Gualcince (/es/) is a municipality in the Honduran department of Lempira.

It is one of the several municipalities of the Lempira department. It is located 78 km from Gracias city. It is necessary to pass by San Juan, Intibuca and through the municipalities of Santa Cruz and San Andrés. It has 2 accesses, which separate from the main road that leads to southern municipalities. The road is constantly being repaired. There are several sections of this roads that are narrow, so careful driving is advised, especially for buses and trucks.

== History ==
It was first called "Gualán". There is no accurate date for its foundation, but in some old books of real state, it is registered that the Catholic Church was built back in 1,576. In the census of 1,791 it was the capital of the "Cerquin" curato. In the national division of 1889 was one of the municipalities of Candelaria district. It became a municipality in 1840.

== Geography ==
It has huge mountains covered with pine forests. One of them is "Congolon" mountain. These mountain are favorable for coffee plantations and also for water springs.

== Boundaries ==
Its boundaries are:
- North : San Andrés and Erandique municipalities.
- South : Mapulaca and Candelaria municipalities.
- East : Piraera municipality.
- West : La Virtud municipality.
- Surface Extents: 163 km^{2}

== Resources ==
The Coffee plantations are the main economical activity, and the geography has a lot to do with it.
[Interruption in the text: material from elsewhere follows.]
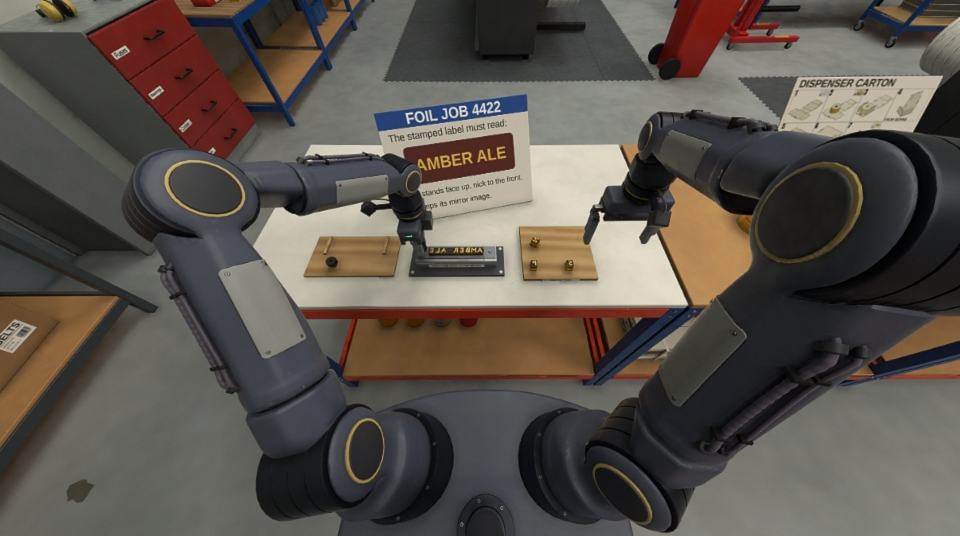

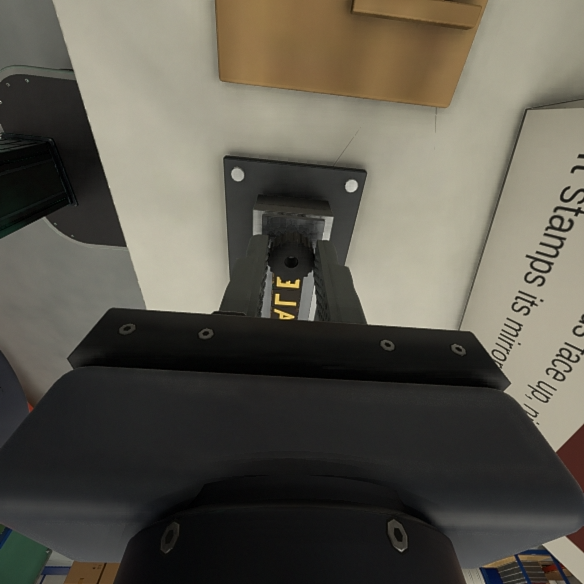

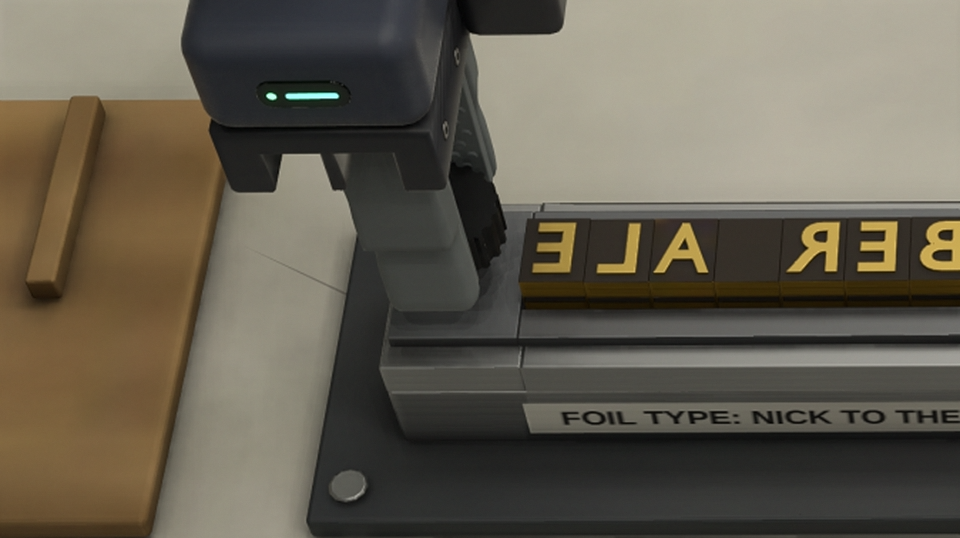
Corn and beans can not be excluded since they are part of the national diet. The cattle raising is only for local consumption. The vegetables are scarce there for they are brought from other municipalities and even from other departments, such as Intibuca.

== Population ==
The cross-breed of Spanish settlers and native Indian represents half of the population. The 2nd half consists of native Indians descendants.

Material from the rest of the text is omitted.